Après le coup de l’Odéon, les Intermittent.e.s du désordre ont décidé de jouer un autre tour à Stéphane Braunschweig, qui montrait vendredi 8 juin à la Comédie française, sa mise en scène de Britannicus. Au petit matin, ils étaient allés placarder des affiches sur le théâtre historique annonçant leur pièce « Coucou Stéphane » qui se jouerait pendant la représentation de la pièce écrite par Jean Racine. Sentant le coup fourré, Braunschweig a alors demandé au speaker de la Comédie d’annoncer au micro si quelqu’un souhaitait s’exprimer avant le début de la représentation. Silence gêné dans l’assemblée : les Intermittent.e.s du désordre n’étaient pas là. Ils s’étaient « mis en grève », mais étaient bien présents à la sortie du théâtre pour distribuer des tracts aux spectateurs un poil interloqués quand ils sont excusés de ne pas avoir pu jouer ce soir-là – et proposé d’adresser à la Comédie Française des remboursements.

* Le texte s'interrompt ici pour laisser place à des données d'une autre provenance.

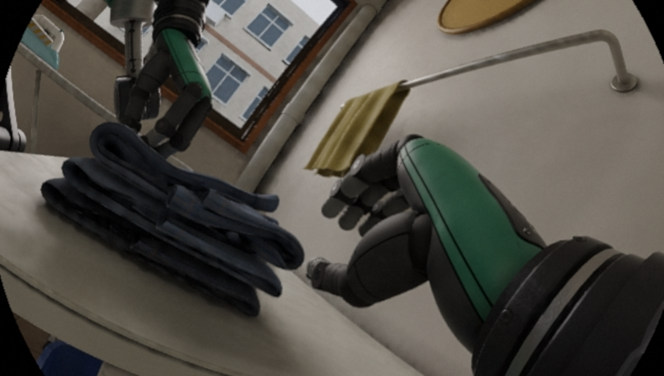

« C’est dans l’action que l’on pense et qu’on se teste » – Serge, membre des Intermittent.e.s du désordre

Content de leur coup et d’avoir réussi à faire tourner en bourrique Braunschweig – « pour que personne n’oublie ce qui s’est passé le 7 mai » – le petit groupe s’est vite penché sur sa prochaine cible : Vincent Macaigne, donc. Très participative, la pièce de Macaigne joue avec le public, qui devient à certains instants, partie prenante du spectacle. C’est la sincérité de la démarche de Macaigne – proposer au public de participer – que voulaient tester les Intermittent.e.s du désordre.

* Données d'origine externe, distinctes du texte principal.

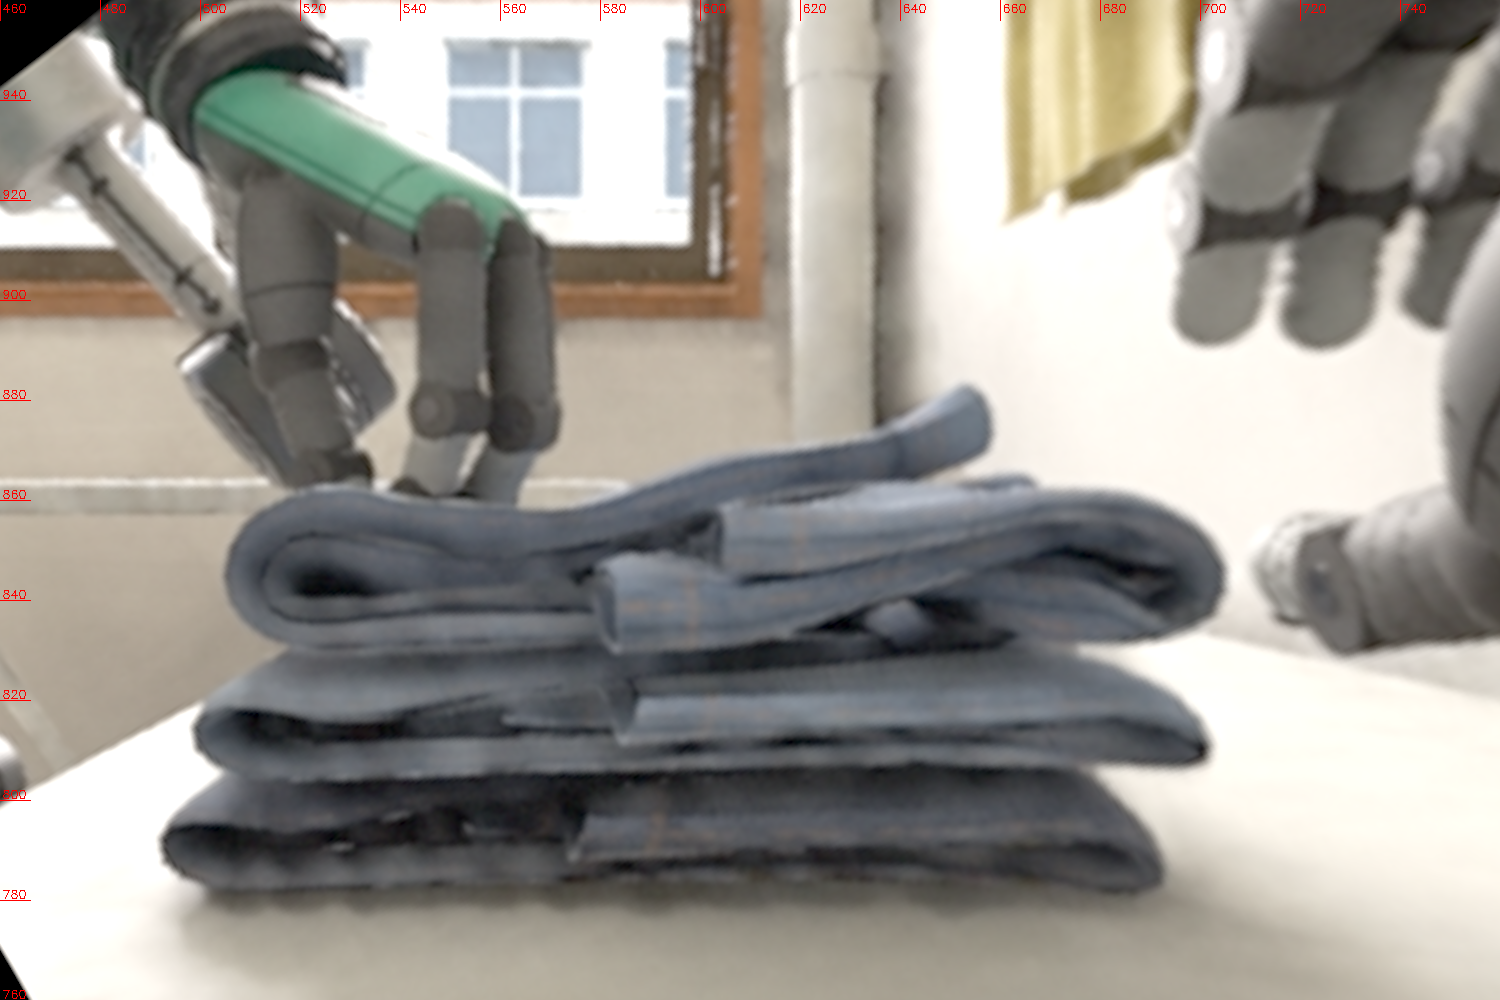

Après avoir annoncé qu’ils agiraient le jeudi 14 juin, Macaigne leur a envoyé un petit mail plutôt bienveillant, accompagné de son numéro de portable, afin qu’ils se rencontrent en amont de leur action. Mais les jeunes militants ne voulaient pas que le metteur en scène et ses acteurs se préparent à leur venue : ils se sont donc pointés deux jours plus tôt, ce mardi 12 juin. Après l’entracte, les Intermittent.e.s du désordre sont entrés en action en envoyant un texto à Macaigne : un simple « Coucou Vincent » annonciateur. Puis, l’un des membres du collectif est allé demander un micro au metteur en scène. Un peu paniqué, Macaigne a fini par accepter en faisant rallumer la salle et en annonçant que les « Intermittents du chaos » (avant de rectifier sous les cris de « Désordre ! ») allaient s’exprimer le temps d’une pause.

« En faisant rallumer la lumière et en prenant la parole à la fin de notre action pour se défendre, Macaigne a fait l’aveu de son hypocrisie, » tranche Louise après la pièce. « En fait, il n’est pas prêt à faire du théâtre participatif. Pourtant, je suis sûre qu’on aurait pu être en accord avec son spectacle. Ses acteurs auraient parfaitement su s’adapter. En revanche, c’est chouette que des gens aient pu penser que l’on faisait partie de la pièce. » Serge, de son côté, n’est pas ravi du rendu de l’action et regrette d’avoir permis à Macaigne d’encadrer l’intervention. Mais, sirotant une bière bien méritée, le jeune comédien finira par conclure, un brin philosophe : « c’est dans l’action que l’on pense et qu’on se teste ». Et de songer déjà aux prochaines actions du jeune collectif, qui, s’il tâtonne encore, a au moins le mérite de bousculer et essayer de réinventer les formes de l’activisme politique.